There are currently 69,000 diagnosed cases of hepatitis C virus in the UK, and it is estimated that over 450,000 people, just under 1% of the UK population are infected with the virus.

However, the report highlights that “there is a low awareness of hepatitis C, not only amongst the general public, but also among the medical profession”.

Glossary

pegylated interferon

Pegylated interferon, also known as peginterferon, is a chemically modified form of the standard interferon, sometimes used to treat hepatitis B and C. The difference between interferon and peginterferon is the PEG, which stands for a molecule called polyethylene glycol. The PEG does nothing to fight the virus. But by attaching it to the interferon (which does fight the virus), the interferon will stay in the blood much longer. 

Although a national hepatitis C awareness campaign was promised in 2004, the report highlights that it will only receive £2.5 million of funding over two years and suggests that the Department of Health is reluctant to provide further funding through fear “of over-taxing existing services.”

Other faults in the UK’s response to hepatitis C virus are also highlighted in the report. In any year, only 5% of patients with diagnosed hepatitis C virus are receiving treatment approved by the National Institute of Clinical Excellence. This consists of pegylated interferon with ribavirin, and although it has unpleasant side-effects, it can clear infection in up to 60% of patients with easier to treat hepatitis C genotypes who are not coinfected with HIV.
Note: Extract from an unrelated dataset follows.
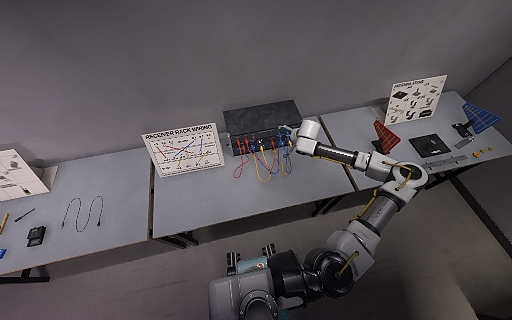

Only one in seven people with hepatitis C virus have had their infection diagnosed, the report suggests, and the UK is criticised for having no proper system of hepatitis C surveillance.

The overall lack of action could mean that the UK faces a “time bomb” which will have substantial human and financial costs. The report authors contrast the UK’s response to hepatitis C to that of France, which is thought to have a similar percentage of the population infected with hepatitis C. In France a government-backed campaign is credited with doubling detection rates, increasing patient awareness, and reducing liver-related deaths.

Testing for hepatitis C virus is recommended for all HIV-positive individuals in the UK at the time of their HIV diagnosis and at regular intervals thereafter for patients with risk factors for hepatitis C virus infection.